Moreover, the health center respondents who were satisfied with their performance appraisal results had a greater time management practice than those who were unsatisfied with their performance appraisal results. This finding is supported by qualitative findings; such as there is no connection between current performance review procedures and incentives or penalties. Both the BSC system’s implementation and performance assessment mechanisms are inadequate. A study conducted on the time management skills of academic performers [48] supports this statement. This might be related to how the staff feels about the organization’s operating system. Similar to this study participants who were satisfied with the performance appraisal system in their organization had more likely to have a good TMP than their counterparts [14]. This result was confirmed by Locke’s discrepancy satisfaction theory, which claims that an employee is more likely to be satisfied if there is less of a gap between the job outcomes he receives and what he desires [38]. Additionally, it was consistent with Adam’s equity principle, which argues that employees will be more satisfied if their outcomes to inputs ratio are equivalent to that of other employees [49]. The finding implies that for good time management practice, it is crucial that all performance appraisal indicators must be appropriately designed and agreed upon by all health workers.

The finding of the qualitative result revealed that there is no way for employees to learn about the institution’s policy and not receive benefits in accordance with it, employees are lacking in planning abilities, the BSc evaluation system is inadequate, and failed to finish tasks. All the aforementioned reasons were barriers, which affect time management practice.

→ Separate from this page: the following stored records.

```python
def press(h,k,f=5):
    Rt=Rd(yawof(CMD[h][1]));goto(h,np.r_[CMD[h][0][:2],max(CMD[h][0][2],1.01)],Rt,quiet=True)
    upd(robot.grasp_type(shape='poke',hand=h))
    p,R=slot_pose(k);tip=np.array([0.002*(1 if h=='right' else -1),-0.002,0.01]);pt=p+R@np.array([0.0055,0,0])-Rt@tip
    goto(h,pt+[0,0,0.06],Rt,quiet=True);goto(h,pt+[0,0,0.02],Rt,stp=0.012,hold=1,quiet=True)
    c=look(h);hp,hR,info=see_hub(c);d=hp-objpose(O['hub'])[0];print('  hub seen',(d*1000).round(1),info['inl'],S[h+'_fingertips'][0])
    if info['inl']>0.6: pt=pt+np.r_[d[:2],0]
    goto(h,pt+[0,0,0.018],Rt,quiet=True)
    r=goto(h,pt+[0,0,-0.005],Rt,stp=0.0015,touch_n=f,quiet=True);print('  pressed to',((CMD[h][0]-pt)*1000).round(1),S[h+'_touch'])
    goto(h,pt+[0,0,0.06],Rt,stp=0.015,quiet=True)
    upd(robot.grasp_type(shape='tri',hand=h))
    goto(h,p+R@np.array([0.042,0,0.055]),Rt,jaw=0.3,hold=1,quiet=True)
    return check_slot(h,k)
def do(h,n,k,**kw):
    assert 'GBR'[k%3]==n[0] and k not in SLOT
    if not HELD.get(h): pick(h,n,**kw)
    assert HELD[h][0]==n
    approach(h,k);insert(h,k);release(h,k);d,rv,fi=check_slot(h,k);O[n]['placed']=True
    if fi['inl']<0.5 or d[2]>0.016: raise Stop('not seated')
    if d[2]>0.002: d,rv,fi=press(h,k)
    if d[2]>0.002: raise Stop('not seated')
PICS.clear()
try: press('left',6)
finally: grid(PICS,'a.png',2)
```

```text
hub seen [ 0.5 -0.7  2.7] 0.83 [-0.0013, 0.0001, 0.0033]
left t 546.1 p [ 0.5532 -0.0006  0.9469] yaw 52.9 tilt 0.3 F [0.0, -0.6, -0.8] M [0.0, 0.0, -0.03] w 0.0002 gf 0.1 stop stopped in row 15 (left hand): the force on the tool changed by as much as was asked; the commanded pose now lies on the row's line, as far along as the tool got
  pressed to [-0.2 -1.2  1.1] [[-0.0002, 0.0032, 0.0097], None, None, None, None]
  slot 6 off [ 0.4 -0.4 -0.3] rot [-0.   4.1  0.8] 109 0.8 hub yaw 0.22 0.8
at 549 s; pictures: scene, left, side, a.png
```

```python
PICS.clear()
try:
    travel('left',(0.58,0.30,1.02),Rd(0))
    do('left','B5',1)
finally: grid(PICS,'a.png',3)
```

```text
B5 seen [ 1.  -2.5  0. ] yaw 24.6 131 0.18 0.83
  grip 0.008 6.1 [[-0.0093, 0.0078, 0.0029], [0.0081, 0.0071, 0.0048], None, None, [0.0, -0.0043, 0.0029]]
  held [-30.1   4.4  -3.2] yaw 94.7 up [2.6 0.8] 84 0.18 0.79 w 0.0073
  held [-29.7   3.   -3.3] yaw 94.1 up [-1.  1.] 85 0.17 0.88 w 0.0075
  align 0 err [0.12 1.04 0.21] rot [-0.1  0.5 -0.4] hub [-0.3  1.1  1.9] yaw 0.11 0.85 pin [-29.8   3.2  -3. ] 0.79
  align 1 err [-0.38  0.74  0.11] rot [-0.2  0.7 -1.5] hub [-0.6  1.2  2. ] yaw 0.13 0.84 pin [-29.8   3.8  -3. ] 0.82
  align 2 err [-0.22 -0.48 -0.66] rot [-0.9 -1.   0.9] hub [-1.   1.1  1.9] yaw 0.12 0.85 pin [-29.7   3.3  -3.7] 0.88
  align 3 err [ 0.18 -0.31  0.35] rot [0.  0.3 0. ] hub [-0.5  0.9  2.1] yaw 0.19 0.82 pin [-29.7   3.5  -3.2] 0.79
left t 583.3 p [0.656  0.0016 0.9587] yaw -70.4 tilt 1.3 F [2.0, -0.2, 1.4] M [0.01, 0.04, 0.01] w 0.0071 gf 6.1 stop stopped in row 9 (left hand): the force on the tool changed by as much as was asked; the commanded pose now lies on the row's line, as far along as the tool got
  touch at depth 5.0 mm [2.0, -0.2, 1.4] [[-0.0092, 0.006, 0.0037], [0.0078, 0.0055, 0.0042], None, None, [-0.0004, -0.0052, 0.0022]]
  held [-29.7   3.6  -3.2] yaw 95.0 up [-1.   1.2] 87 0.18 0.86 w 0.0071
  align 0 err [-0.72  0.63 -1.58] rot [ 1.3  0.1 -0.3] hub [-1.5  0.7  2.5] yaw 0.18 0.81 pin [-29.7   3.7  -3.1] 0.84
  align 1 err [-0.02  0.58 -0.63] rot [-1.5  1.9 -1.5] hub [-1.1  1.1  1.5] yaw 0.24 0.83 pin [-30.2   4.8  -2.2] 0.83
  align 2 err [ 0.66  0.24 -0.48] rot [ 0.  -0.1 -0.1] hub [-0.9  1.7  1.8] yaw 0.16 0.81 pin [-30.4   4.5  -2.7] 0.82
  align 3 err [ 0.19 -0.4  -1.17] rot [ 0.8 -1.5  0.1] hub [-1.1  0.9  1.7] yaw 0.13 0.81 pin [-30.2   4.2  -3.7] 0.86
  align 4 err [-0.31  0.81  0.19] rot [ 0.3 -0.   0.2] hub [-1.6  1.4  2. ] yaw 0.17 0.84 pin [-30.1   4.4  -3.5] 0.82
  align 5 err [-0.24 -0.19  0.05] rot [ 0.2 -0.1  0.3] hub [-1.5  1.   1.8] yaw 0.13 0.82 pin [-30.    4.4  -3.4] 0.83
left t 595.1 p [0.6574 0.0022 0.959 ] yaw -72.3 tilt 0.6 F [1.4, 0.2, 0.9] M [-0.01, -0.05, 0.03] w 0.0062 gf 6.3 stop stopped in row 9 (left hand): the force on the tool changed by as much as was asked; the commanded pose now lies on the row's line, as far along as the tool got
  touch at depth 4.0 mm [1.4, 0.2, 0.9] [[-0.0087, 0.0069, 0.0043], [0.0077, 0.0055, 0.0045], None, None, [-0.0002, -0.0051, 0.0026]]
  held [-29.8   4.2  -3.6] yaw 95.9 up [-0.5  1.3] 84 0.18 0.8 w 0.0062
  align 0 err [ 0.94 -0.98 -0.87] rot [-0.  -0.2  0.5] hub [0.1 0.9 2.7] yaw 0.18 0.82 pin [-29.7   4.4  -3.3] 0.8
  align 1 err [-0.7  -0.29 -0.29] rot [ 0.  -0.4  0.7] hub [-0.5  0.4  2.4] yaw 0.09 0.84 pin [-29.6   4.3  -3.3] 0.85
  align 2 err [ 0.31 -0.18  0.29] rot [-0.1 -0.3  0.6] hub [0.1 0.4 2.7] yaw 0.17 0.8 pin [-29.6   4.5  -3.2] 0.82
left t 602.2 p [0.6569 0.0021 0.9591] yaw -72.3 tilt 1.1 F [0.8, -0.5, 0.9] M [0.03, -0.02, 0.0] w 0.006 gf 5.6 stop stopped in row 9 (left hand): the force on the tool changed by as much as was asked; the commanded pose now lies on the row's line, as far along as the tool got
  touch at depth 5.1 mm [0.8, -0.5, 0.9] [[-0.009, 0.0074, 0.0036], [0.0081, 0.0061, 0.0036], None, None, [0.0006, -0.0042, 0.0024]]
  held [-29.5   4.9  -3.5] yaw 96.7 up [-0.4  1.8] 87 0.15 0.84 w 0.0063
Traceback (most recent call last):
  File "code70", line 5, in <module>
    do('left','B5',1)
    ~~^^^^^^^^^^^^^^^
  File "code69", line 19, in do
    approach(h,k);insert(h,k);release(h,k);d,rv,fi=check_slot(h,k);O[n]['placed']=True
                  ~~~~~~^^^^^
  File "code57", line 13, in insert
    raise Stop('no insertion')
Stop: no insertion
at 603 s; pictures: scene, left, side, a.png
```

Strength and limitations of the study

As a strength, the study tried to address extensively TMP through incorporating important variables such as procrastination and punctuality which have been missed in previous studies. Additionally, using qualitative and quantitative method makes this study extremely unique. On the other hand, we didn’t separately study TMP across specific health professional’s category which might affect a clearer picture of the relationship between TMP and profession. Use of self-administered questionnaires may have some potential for reporting biases. Assessments of key informants only from the health center manager may not adequate to explore the barriers of poor time management. Cross-sectional study design tells snap-shot information which might not be preferable to TMP like follow up and other study designs.

Conclusion

When compared to earlier studies, the overall time management practice was low. Organizational policy and strategy, procrastination, performance appraisal, and planning experience were all revealed significantly associated factors with time management practice. Managers at public health centers need to come up with an intervention that takes all of the aforementioned factors into consideration so that employees may better manage their time at work. Health center executives are needed to be skilled in assessing, developing, and implementing organizational rules, policies, and performance appraisal systems that will treat every employee fairly and equitably and improve time management practice. Health center employees are required to discuss with their leader about issues that make them unhappy at work. Health center managers should modify their attitudes about scheduling and plan to the institution’s strategic goal. Finally, future researchers are recommended to fully address the issue that include observational and follow-up study approaches in larger study settings like in health posts and hospitals.